Tuesday, August 14, 2007

First Chapter of YOU HAD ME AT HALO by Amanda Ashby

Since I am between books, I've been reading some first chapters that authors have posted. I'll have comments on them over the next few days.

The title of YOU HAD ME AT HALO by Amanda Ashby should tell you something of what to expect. I knew right away that it would be an irreverent romantic take on the afterlife. Here's the first few sentences:

“Unbelievable.” Holly Evans shook her head as she peered down through the glass window to the scene below.

That was the problem with an open casket. It meant everyone’s last memories of her would be with a white puffy face, the wrong color lipstick and a dreadful polyester dress. They always said the camera added five pounds to you, but no one ever talked about how fattening embalming fluid was, did they?

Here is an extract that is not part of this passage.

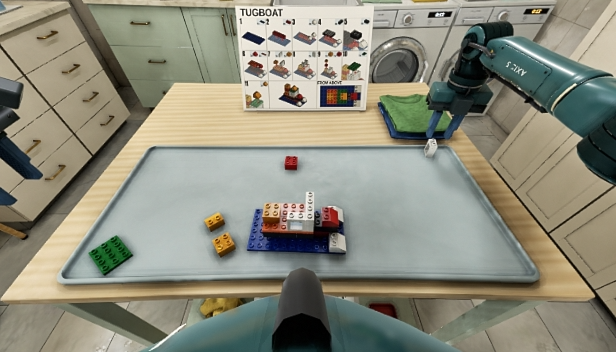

I guess once you're dead, you don't have much else to worry about than how you looked at your wake, now do you? It turns out that Holly does have some things to worry about. Her biggest problem is that heaven's entrance officials seem to think that she committed suicide.

I'm not sure why there's glass in heaven, or why there are so many rules, or why it doesn't seem very heavenly. Or why they would think that she committed suicide when she insists that she didn't. And you would think that heaven's officials would be rather difficult to fool. So, there's a mystery here.

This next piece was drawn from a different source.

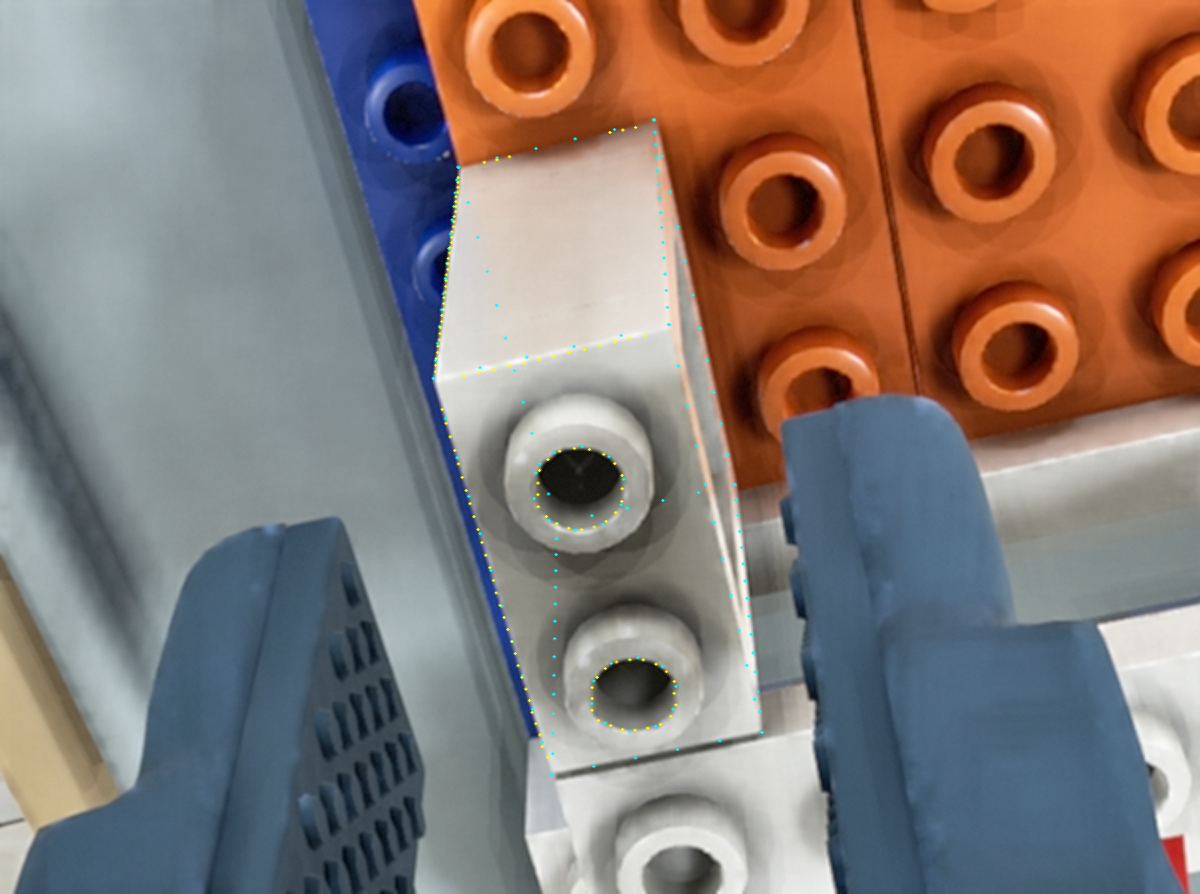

The chapter ends at a nice cliffhanger when Holly gets kicked out of heaven for talking too much.

I'm not really sure what to think here. I can't say I've ever read an afterlife novel, but I did see All of Me years ago. Oh, and I saw Nick Cage in City of Angels. In any novel or movie of this sort, you cannot expect a doctrinally perfect heaven, or there wouldn't be much of a story. However, my interest is still piqued, mostly because of the zippy writing and the voice.

The excerpt is here.

4 comments:

ErinPaperbackstash said...

Hmm certainly sounds unusual. It's hard to say whether I'd enjoy it or not. I likely would.

Tia Nevitt said...

My impressions were much the same. I have a few more first chapters that I want to read before the end of the week. I'll be posting on a very different sort of novel tonight.

Anonymous said...

What a sucky thing to happen though. You deal with life and you'd think you'd be able to relax in heaven, but no they gotta kick you out. Sounds interesting, but honestly I don't know that I'd make it through the entire book.

Tia Nevitt said...

The voice is fun, which is its strongest selling point to me so far.